The evolution of social data & audience intelligence
The more you know about your customers, the better you can reach them with relevant messaging in their preferred digital channels. In the “olden days”, marketers had to rely solely on primary research and social listening tools like Radian6 and Collective Intellect.
Social listening is the use of technology to monitor the social web for key phrases, topics, brand and competitor mentions. It gives marketers insights into segmented conversations in the news media, blogs, forums and social media.
Social listening platforms like Pulsar, Brandwatch, Synthesio, Talkwalker and Netbase are innovating to keep with the demand for better technology by integrating audience analytics, natural language processing (NLP), AI, machine learning and linguistic analysis to decode social media conversations from various sources.
The emergence of audience intelligence platforms is disrupting the industry by taking a different approach at analyzing social media conversations and behavior. Platforms like Audiense, Brandwatch Audiences, People Pattern, Affinio and others dissect audience conversations, affinities, unique characteristics and media consumption to give a more in-depth and accurate view of the data.
The analyst industry is also taking notice. G2 recently added audience intelligence as a category recognizing it as viable technology in the larger social intelligence tech stack. Forrester also released a report, “What Marketers Need To Know About Social Media Consumer Segmentation” which introduces the topic, although they refer to the method as customer segmentation not audience intelligence.
Understanding the difference between social listening and audience intelligence is critical. Social listening looks at keywords from specific online content sources. Audience intelligence starts with the audience and then analyzes their conversations and behaviors.
The reason why audience data is so powerful is that you can uncover “insights from people” versus “insights from content sources”. These are qualified audiences that will give you the ability to:
- Understand the perceptions and attitudes that each sub-audience has about your brand, product or technology.
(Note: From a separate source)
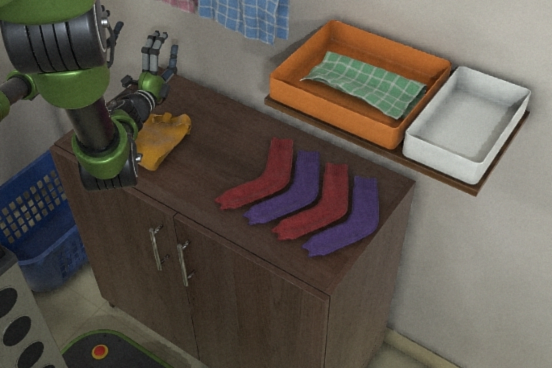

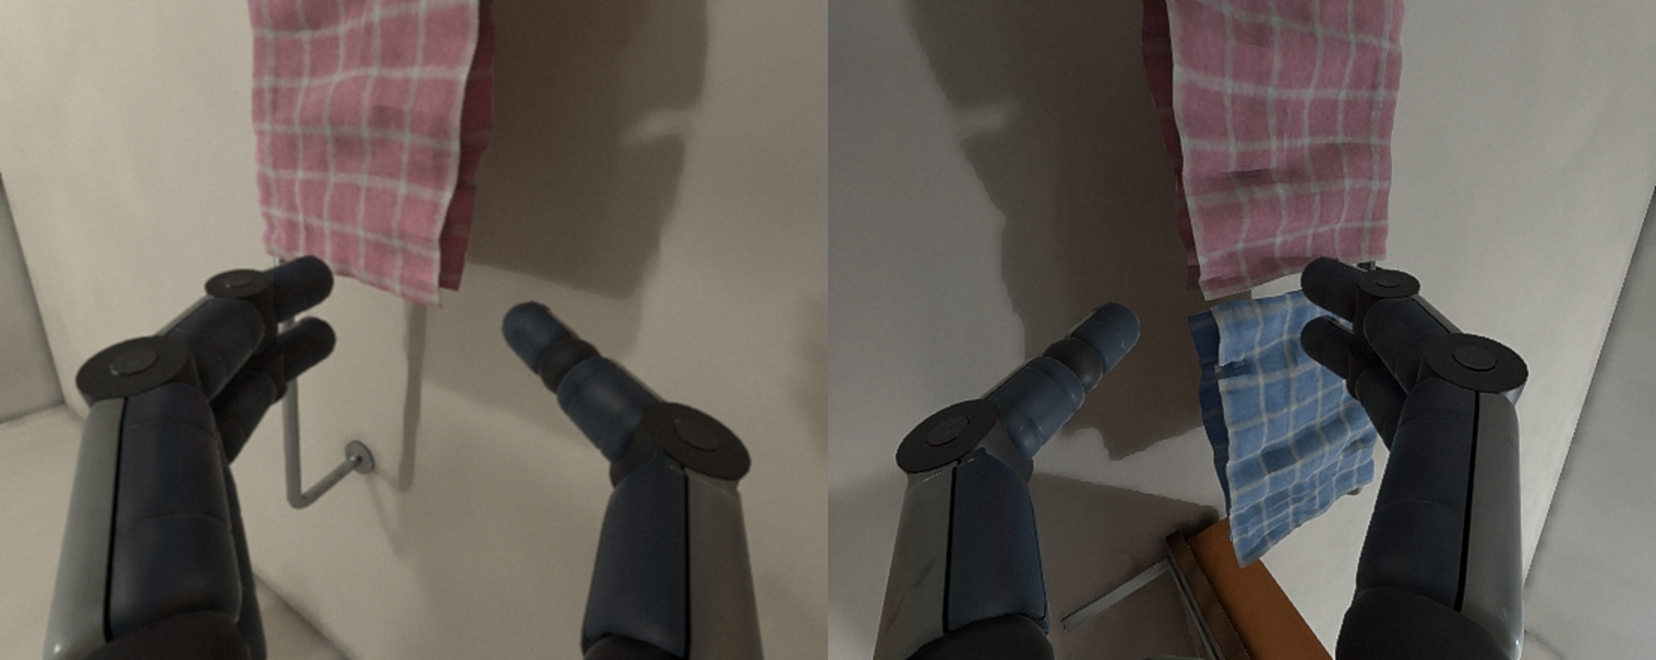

- Alter your narratives to better align with what specific audiences care about.
- Discover new phrases and language and then use that to build your keyword list for paid search and SEO initiatives.
- Use audience data to inform ad copy, post copy, blog titles, eBooks and even to build media plan for paid social.
Audience intelligence is art + science, but mostly science
Audience intelligence is the process of architecting audiences, dissecting them into smaller clusters, and then analyzing patterns, habits and behavior. The result is actionable and defendable insights that you can use to make data-informed decisions.
Human analysis and AI-driven insights can discover new and unique audiences, where to find them online, and how best to engage with them in the channels where they spend their time. There are three distinct ways to build audiences:
Specialized Audiences: This type of audience analysis begins with a bio search and works for business and tech audiences like CEOs/CIOs, data engineers, software developers, and IT professionals mainly because they aren’t shy about telling others what they do in their bios. To find more niche audiences like developers that are talking about #SecOps, #DevSecOps or Robotics Process Automation (RPA) would require a combination of bio search and social media conversations. Other specialized audiences like journalists, investors, commercial real-estate agents and healthcare professionals can be built effectively using this methodology.
Affinity-based Audiences: This approach is works for finding like-minded individuals that have similar interests, affinities and characteristics. It uses a combination of bio search, follower relationships and social media conversations. This method can uncover niche audiences like millennials who live in Austin, enjoy travelling, and drink red wine, as an example.
Micro-Audiences: These are smaller audiences (<500) and consist of more influential individuals but are built for the purpose of real-time content and organic influencer marketing. The audience sample size is large enough to yield directional insights that can inform content and highly targeted creative assets, yet manageable for high-touch influencer engagement.
Why an audience-first content strategy works better than the rest
Marketers must ensure that their supply of content meets the demand of audience attention by providing relevant stories. The only way to surface that demand is through audience data.
Audience data is a blueprint. Just like an architect who designs a house using 3D software, marketers can use data to build data-informed campaigns. The result: creative storytelling and advertising that can break through clutter and reach audiences with memorable, impactful and game-changing programs.
All data is important–social listening, competitive analysis, web analytics, search and display performance data and primary research all can provide marketers with actionable insights that will move the needle on any program or campaign.
Audience intelligence is probably the most important data you can use to break through the noise and really make an impact. It puts you in the same environment, the same mindset, and the same playing field as your customers. It takes you from the zoo, straight to the jungle.